Trump had withdrawn the U.S. from the WHO and refused to join more than 190 countries in the COVAX program. The former Republican president accused the WHO of covering up China’s erroneous steps in handling the virus at the start of the public health crisis that unleashed a strong U.S. economy.
It remains to be seen how the G-7 allies will take Biden’s calls for greater international cooperation in vaccine distribution, as the U.S. refused to participate in the Trump initiative and there are growing calls for the Democratic administration to distribute some U.S.-made vaccine supplies overseas.

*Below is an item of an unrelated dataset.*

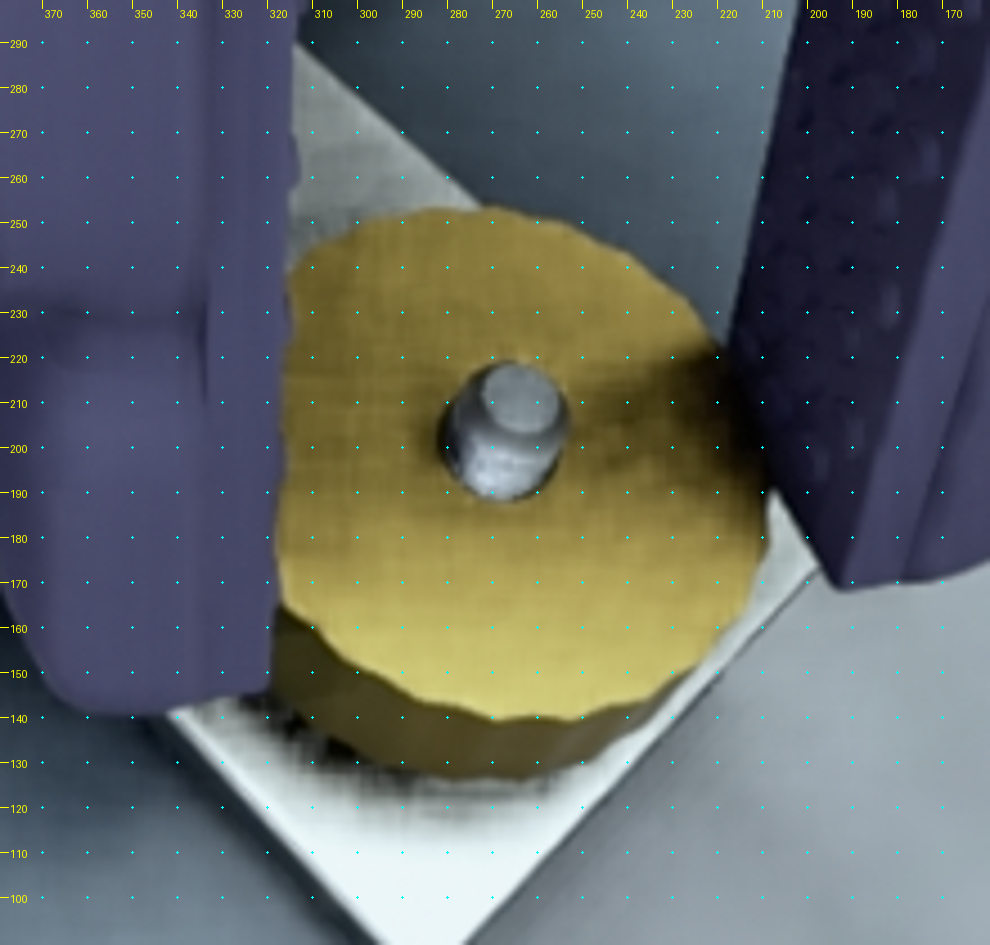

French President Emmanuel Macron has called on the United States and European nations to allocate up to 5% of the current supply of vaccines to developing countries, the kind of vaccine diplomacy that China and Russia have begun to deploy.
And earlier this week, UN Secretary-General Antonio Guterres harshly criticized the “uneven and uneven” distribution of COVID-19 vaccines, noting that 10 countries have administered 75% of all vaccinations.
Biden, who announced last week that the United States will have enough vaccine supplies by the end of July to inoculate 300 million people, remains focused on making sure every American is vaccinated, administration officials say. .
The Allies will also listen carefully to what Biden will hear about an approaching crisis with Iran.
Iran reported this week to the International Atomic Energy Agency that it would suspend voluntary implementation next week of a provision in the 2015 agreement that allowed UN nuclear monitors to conduct inspections of undeclared sites in Iran at short notice, unless the United States lifts sanctions on 23 February. .
Secretary of State Antony Blinken told his counterparts in France, Germany and the United Kingdom on Thursday that the United States is ready to enter into talks with Iran to try to reach an agreement to return to full compliance. 2015 nuclear deal, according to a joint statement declaration of the three nations.
Trump withdrew the United States from the pact negotiated by the Obama administration and renewed sanctions against Tehran, a step that Biden, as a candidate, said was short-sighted and dangerous.
But the joint statement by Blinken and the other ministers made it clear that the Biden administration is still waiting for Iran to fully comply with the 2015 agreement again before the United States rejoins. He also urged Iran to “consider the consequences of such serious action, especially at this time of renewed diplomatic opportunity.”